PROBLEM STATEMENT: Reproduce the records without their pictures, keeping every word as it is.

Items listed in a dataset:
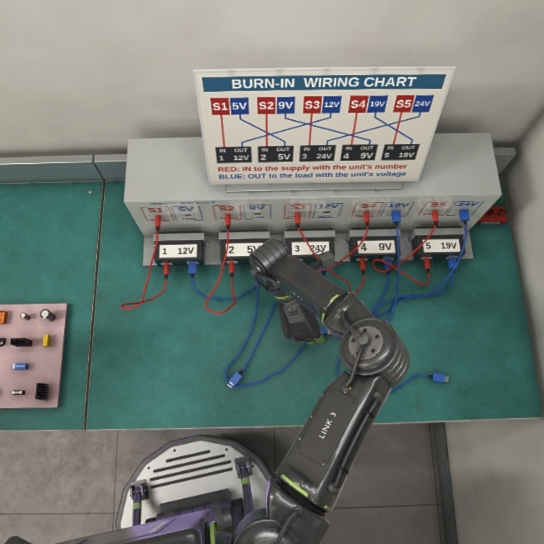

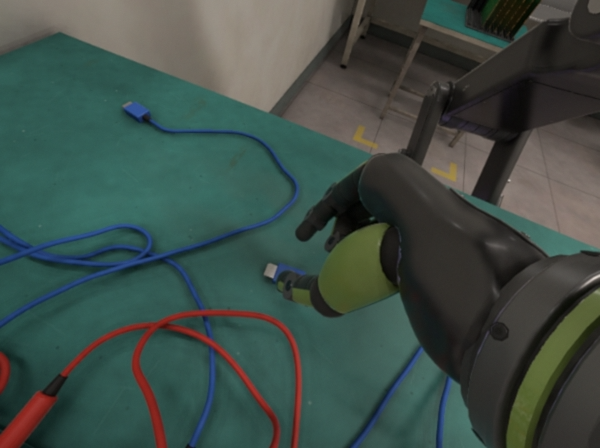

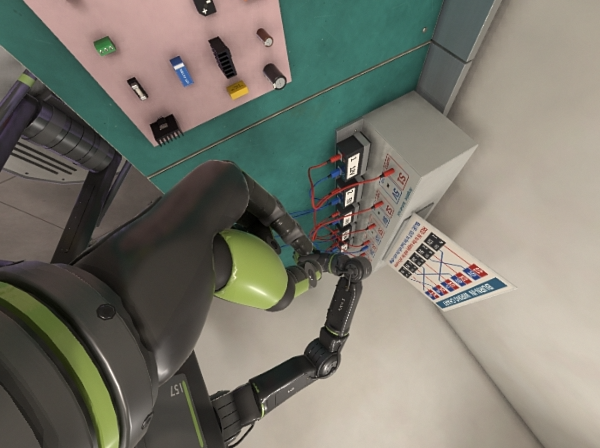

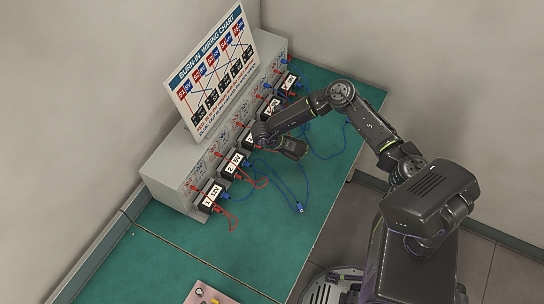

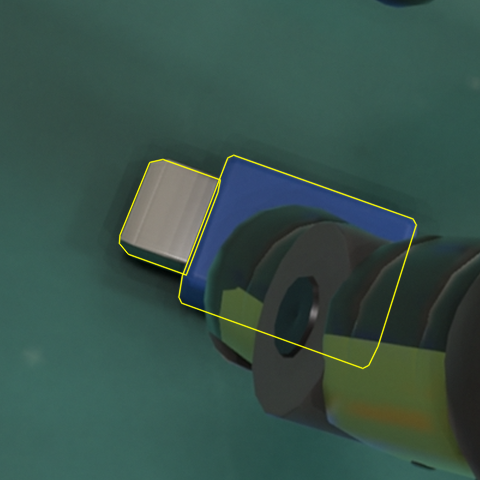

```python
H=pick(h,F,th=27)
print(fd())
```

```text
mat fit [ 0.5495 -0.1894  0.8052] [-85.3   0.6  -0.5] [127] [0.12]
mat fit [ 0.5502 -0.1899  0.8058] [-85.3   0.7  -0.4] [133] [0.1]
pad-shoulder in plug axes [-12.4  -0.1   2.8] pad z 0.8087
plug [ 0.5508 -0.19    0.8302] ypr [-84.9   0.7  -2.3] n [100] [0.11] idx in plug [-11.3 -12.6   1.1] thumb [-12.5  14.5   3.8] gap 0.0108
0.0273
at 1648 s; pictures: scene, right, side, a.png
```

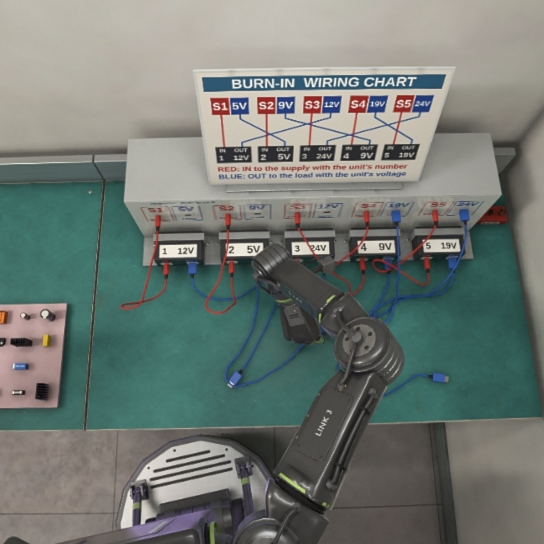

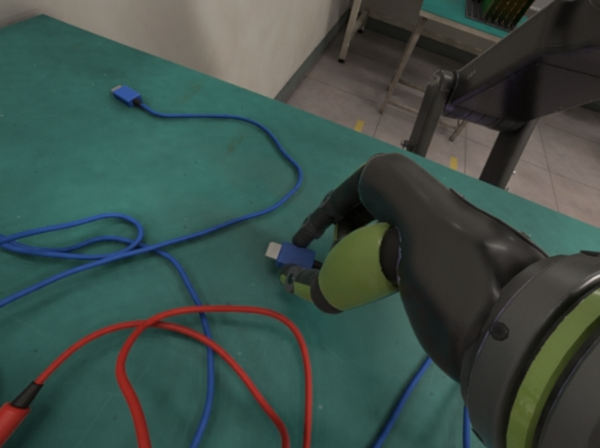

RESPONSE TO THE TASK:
```python
H=pick(h,F,th=27)
print(fd())
```

```text
mat fit [ 0.5495 -0.1894  0.8052] [-85.3   0.6  -0.5] [127] [0.12]
mat fit [ 0.5502 -0.1899  0.8058] [-85.3   0.7  -0.4] [133] [0.1]
pad-shoulder in plug axes [-12.4  -0.1   2.8] pad z 0.8087
plug [ 0.5508 -0.19    0.8302] ypr [-84.9   0.7  -2.3] n [100] [0.11] idx in plug [-11.3 -12.6   1.1] thumb [-12.5  14.5   3.8] gap 0.0108
0.0273
at 1648 s; pictures: scene, right, side, a.png
```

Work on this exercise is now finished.